Probabilistic predictions can be evaluated through comparisons with observed label frequencies, that is, through the lens of calibration. Recent scholarship on algorithmic fairness has started to look at a growing variety of calibration-based objectives under the name of multi-calibration but has still remained fairly restricted. In this paper, we explore and analyse forms of evaluation through calibration by making explicit the choices involved in designing calibration scores. We organise these into three grouping choices and a choice concerning the agglomeration of group errors. This provides a framework for comparing previously proposed calibration scores and helps to formulate novel ones with desirable mathematical properties. In particular, we explore the possibility of grouping datapoints based on their input features rather than on predictions and formally demonstrate advantages of such approaches. We also characterise the space of suitable agglomeration functions for group errors, generalising previously proposed calibration scores. Complementary to such population-level scores, we explore calibration scores at the individual level and analyse their relationship to choices of grouping. We draw on these insights to introduce and axiomatise fairness deviation measures for population-level scores. We demonstrate that with appropriate choices of grouping, these novel global fairness scores can provide notions of (sub-)group or individual fairness.

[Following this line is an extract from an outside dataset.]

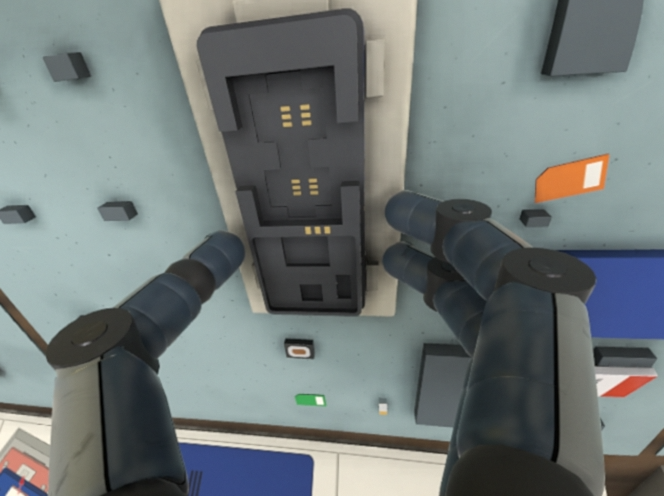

翻译：概率预测可以通过与观察到的标签频率进行比较来评估，即通过校准的角度。最近关于算法公平性的学术研究开始关注日益多样化的基于校准的目标，并以多校准之名展开探讨，但领域仍相当有限。本文通过明确校准分数设计中的选择因素，探究并分析通过校准进行评估的多种形式。我们将这些选择归纳为三类分组选择以及关于组误差聚合方式的选择，从而构建了一个比较既有校准分数的框架，并有助于制定具有理想数学性质的新型校准分数。特别地，我们探索了基于输入特征而非预测结果对数据点进行分组的可能性，并从形式上证明了此类方法的优势。我们还描述了组误差的合适聚合函数空间，推广了先前提出的校准分数。作为群体级分数的补充，我们探索了个体层面的校准分数，并分析了其与分组选择的关系。基于这些见解，我们引入并公理化群体级分数的公平性偏差度量。研究表明，通过适当的分组选择，这些新型全局公平性分数能够提供（子）群体或个体公平性的概念。